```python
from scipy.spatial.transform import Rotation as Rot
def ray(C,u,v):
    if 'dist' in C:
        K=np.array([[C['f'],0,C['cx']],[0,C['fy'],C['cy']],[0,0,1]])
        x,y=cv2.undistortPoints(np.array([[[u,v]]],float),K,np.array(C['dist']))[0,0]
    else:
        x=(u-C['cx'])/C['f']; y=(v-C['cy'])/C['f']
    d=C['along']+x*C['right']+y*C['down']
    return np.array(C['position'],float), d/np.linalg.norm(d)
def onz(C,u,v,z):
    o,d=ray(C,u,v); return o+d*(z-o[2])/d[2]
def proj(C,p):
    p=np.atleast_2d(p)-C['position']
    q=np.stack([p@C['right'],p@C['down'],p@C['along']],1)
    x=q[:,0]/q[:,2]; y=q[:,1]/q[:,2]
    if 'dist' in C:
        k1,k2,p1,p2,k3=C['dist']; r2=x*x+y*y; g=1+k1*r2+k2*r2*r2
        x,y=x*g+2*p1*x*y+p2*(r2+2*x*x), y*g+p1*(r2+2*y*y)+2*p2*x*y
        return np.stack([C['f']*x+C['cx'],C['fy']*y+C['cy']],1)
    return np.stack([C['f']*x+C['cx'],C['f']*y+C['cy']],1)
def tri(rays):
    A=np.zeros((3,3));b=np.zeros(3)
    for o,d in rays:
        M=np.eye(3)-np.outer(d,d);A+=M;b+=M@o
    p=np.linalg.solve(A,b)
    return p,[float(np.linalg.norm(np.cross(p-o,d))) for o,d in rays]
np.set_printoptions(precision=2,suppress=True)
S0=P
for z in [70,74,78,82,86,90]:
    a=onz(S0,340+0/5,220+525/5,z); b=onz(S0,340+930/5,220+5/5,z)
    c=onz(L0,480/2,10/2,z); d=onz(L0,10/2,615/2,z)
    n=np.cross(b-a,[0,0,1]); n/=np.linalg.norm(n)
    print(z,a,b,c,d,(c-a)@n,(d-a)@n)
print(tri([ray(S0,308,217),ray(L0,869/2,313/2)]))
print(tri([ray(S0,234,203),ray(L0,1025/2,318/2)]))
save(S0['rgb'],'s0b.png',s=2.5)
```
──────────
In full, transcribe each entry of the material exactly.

```python
from scipy.spatial.transform import Rotation as Rot
def ray(C,u,v):
    if 'dist' in C:
        K=np.array([[C['f'],0,C['cx']],[0,C['fy'],C['cy']],[0,0,1]])
        x,y=cv2.undistortPoints(np.array([[[u,v]]],float),K,np.array(C['dist']))[0,0]
    else:
        x=(u-C['cx'])/C['f']; y=(v-C['cy'])/C['f']
    d=C['along']+x*C['right']+y*C['down']
    return np.array(C['position'],float), d/np.linalg.norm(d)
def onz(C,u,v,z):
    o,d=ray(C,u,v); return o+d*(z-o[2])/d[2]
def proj(C,p):
    p=np.atleast_2d(p)-C['position']
    q=np.stack([p@C['right'],p@C['down'],p@C['along']],1)
    x=q[:,0]/q[:,2]; y=q[:,1]/q[:,2]
    if 'dist' in C:
        k1,k2,p1,p2,k3=C['dist']; r2=x*x+y*y; g=1+k1*r2+k2*r2*r2
        x,y=x*g+2*p1*x*y+p2*(r2+2*x*x), y*g+p1*(r2+2*y*y)+2*p2*x*y
        return np.stack([C['f']*x+C['cx'],C['fy']*y+C['cy']],1)
    return np.stack([C['f']*x+C['cx'],C['f']*y+C['cy']],1)
def tri(rays):
    A=np.zeros((3,3));b=np.zeros(3)
    for o,d in rays:
        M=np.eye(3)-np.outer(d,d);A+=M;b+=M@o
    p=np.linalg.solve(A,b)
    return p,[float(np.linalg.norm(np.cross(p-o,d))) for o,d in rays]
np.set_printoptions(precision=2,suppress=True)
S0=P
for z in [70,74,78,82,86,90]:
    a=onz(S0,340+0/5,220+525/5,z); b=onz(S0,340+930/5,220+5/5,z)
    c=onz(L0,480/2,10/2,z); d=onz(L0,10/2,615/2,z)
    n=np.cross(b-a,[0,0,1]); n/=np.linalg.norm(n)
    print(z,a,b,c,d,(c-a)@n,(d-a)@n)
print(tri([ray(S0,308,217),ray(L0,869/2,313/2)]))
print(tri([ray(S0,234,203),ray(L0,1025/2,318/2)]))
save(S0['rgb'],'s0b.png',s=2.5)
```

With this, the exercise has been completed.